Сначала подросток Арсеньев ощущает только первые проблески «самого непонятного из всех человеческих чувств» как «что-то особенно сладостное и томящее». Но в этом особенном чувстве, возникающем от «женских смеющихся губ», «звука женского голоса», «округлости женских плеч», «тонкости женской талии», уже есть и что-то «ужасное», приводящее в оцепенение, так что порой он «не мог вымолвить ни слова». В шестнадцать лет «юношеские чувства», усиленные чудными таинствами венчания старшего брата, воплощаются в «счастливое смущение» в присутствии Анхен, «простенькой», «молоденькой племянницы» новых родственников. И во влюбленном молодом человеке, наделенном «обостренным чувством жизни», запускается мощный генератор воображения, поглощающий «романтические виньетки» поэтов усадебной библиотеки и рождающий «жажду писать самому». После отъезда Анхен ее «живой облик» обратился в поэтическое чувство «с тоской вообще о любви, о каком-то общем прекрасном женском образе».

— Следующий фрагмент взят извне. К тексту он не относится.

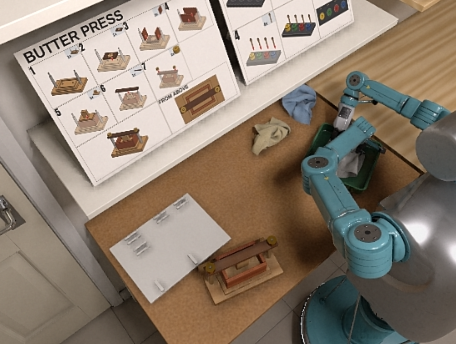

Вместе с поэтическим переживанием любви Арсеньева наполнял «повышенный душевный строй»: «чувство своих молодых сил, телесного и душевного здоровья, некоторой красоты лица и больших достоинств сложения», а также «сознание своей юношеской чистоты, благородных побуждений, правдивости, презрения ко всякой низости». Эта невероятная окрыленность души была готова соорудить новые воздушные замки влюбленности хотя бы из случайного столкновения с пятнадцатилетней худенькой девочкой в сереньком платье, с «трогательно-болезненными губами». Новая любовь на этот раз была «невыносимо прелестна» «белизной ее ножек в зеленой траве» и впитала в себя и «июньские картины» купания в пруду, и «густую зелень тенистых садов», и запахи «отцветающего жасмина и цветущих роз».

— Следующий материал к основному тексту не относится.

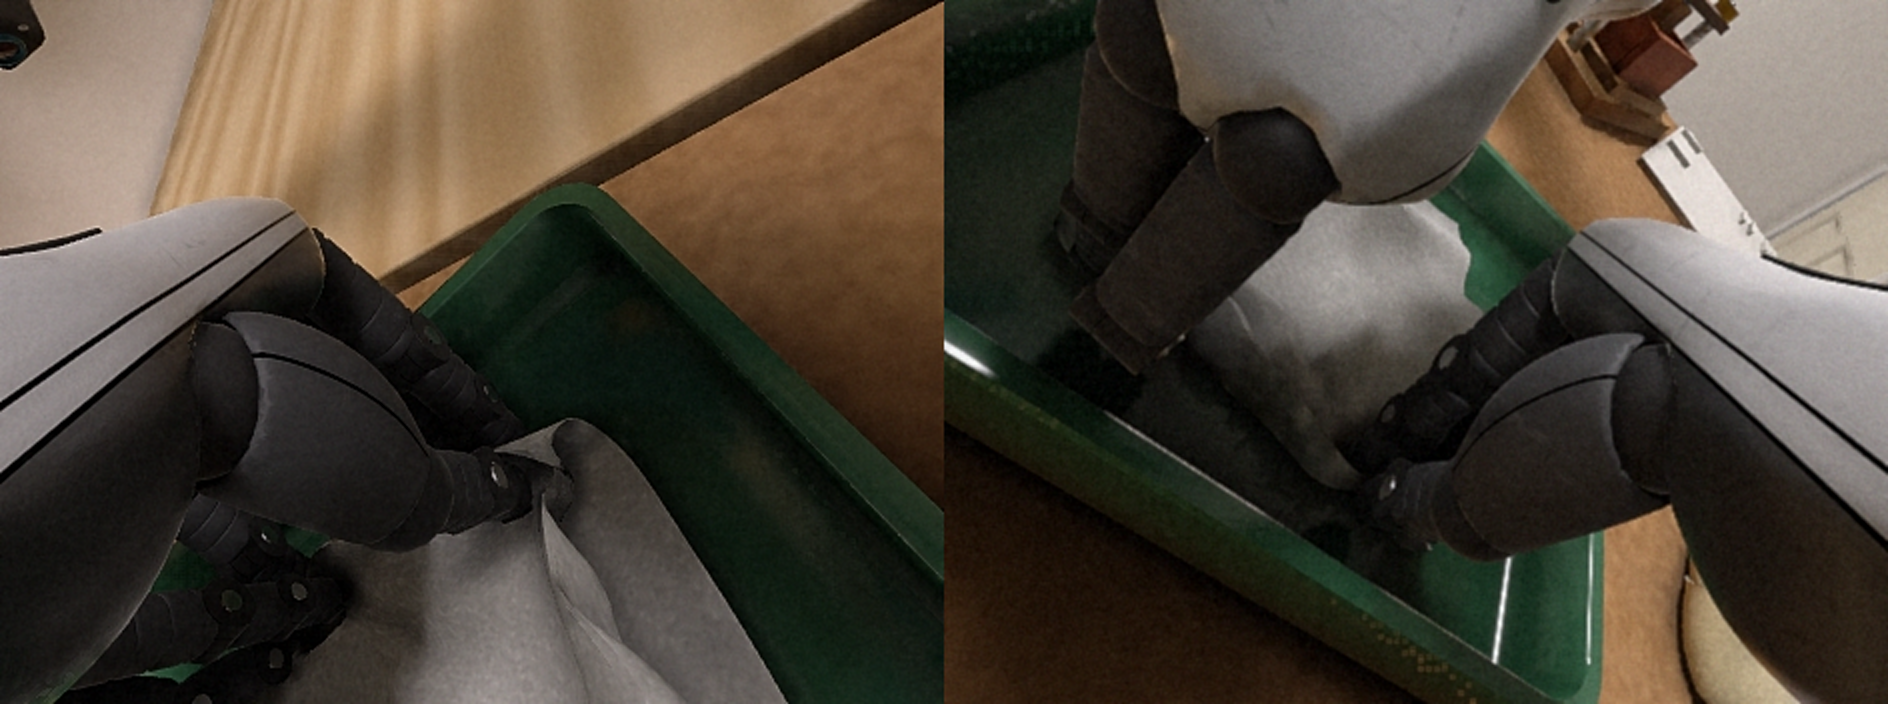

Спустя два года Арсеньев встречает свою настоящую любовь. Он, уже публикующийся в «столичных ежемесячниках» начинающий поэт, знакомится в редакции провинциального журнала с тремя молодыми хорошенькими женщинами, и почему-то его выбор падает на Лику, которая всего лишь взглянула на него «дружелюбней и внимательней, заговорила проще и живей». Позже, удивляясь тому, как быстро пролетело тогда время, он определит первый признак «бессмысленно-веселого, похожего на эфирное опьянение» состояния влюбленности как «исчезновение времени».

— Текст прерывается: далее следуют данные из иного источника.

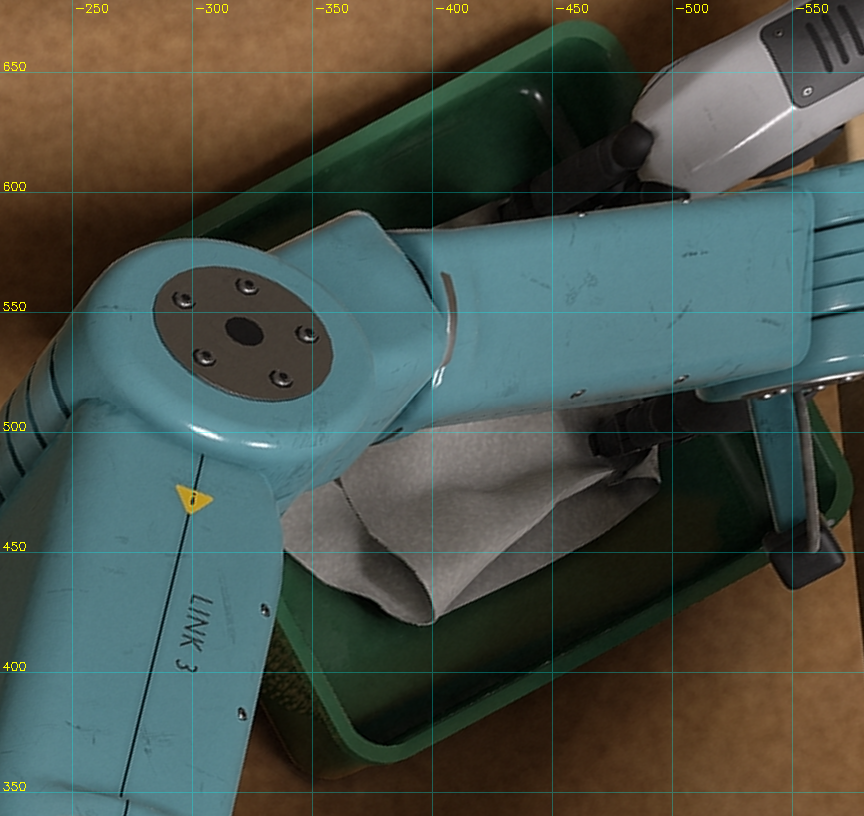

Варвара Пащенко, прототип Лики, была девушкой «довольно умною и развитою», и в отношениях с нею, подкрепленных ответным, хотя и колеблющемся, как на весах, чувством и нежностью, угадывалась широкая палитра общих мыслей и устремлений. В письме брату Бунин признается, что еще «никогда так разумно и благородно не любил». На его весах любви все, что обнаруживалось на их отрицательной чаше, не принималось всерьез или считалось преодолимым. Он старался донести до нее свои заветные мечты «о будущем, о славе, о счастье творчества», объяснить, что для этого ему нужно сохранять «чистоту и силу души», а ей следует сторониться «пошлой» театральной среды и избавиться от «дурных вкусов и привычек». И хотя она была с ним и «не вполне единомышленник», то «все-таки многое понимала».
В любви к Лике Арсеньев обнаруживает действие ее «тайного закона», требующего, «чтобы во всякую любовь, и особенно любовь к женщине, входило чувство жалости, сострадающей нежности», – он «горячо любил её простоту, тишину, кротость, беспомощность, слёзы, от которых у неё тотчас же по-детски вспухали губы». Однако действие этого закона сопряжено с коварной необходимостью знать свою меру: порой чувство жалости заслоняет саму любовь. Влюбленные могут не замечать того, что бросается в глаза друзьям и близким. Вовлеченная в перипетии ссор и примирений Ивана с Варварой редакторша «Орловского вестника», где работал Бунин, пишет его старшему брату, что «у ней постепенно пропадает к нему и чувство, и уважение, и доверие», что «Пащенко его не любит, а только жалеет… и никогда он с нею не будет счастлив».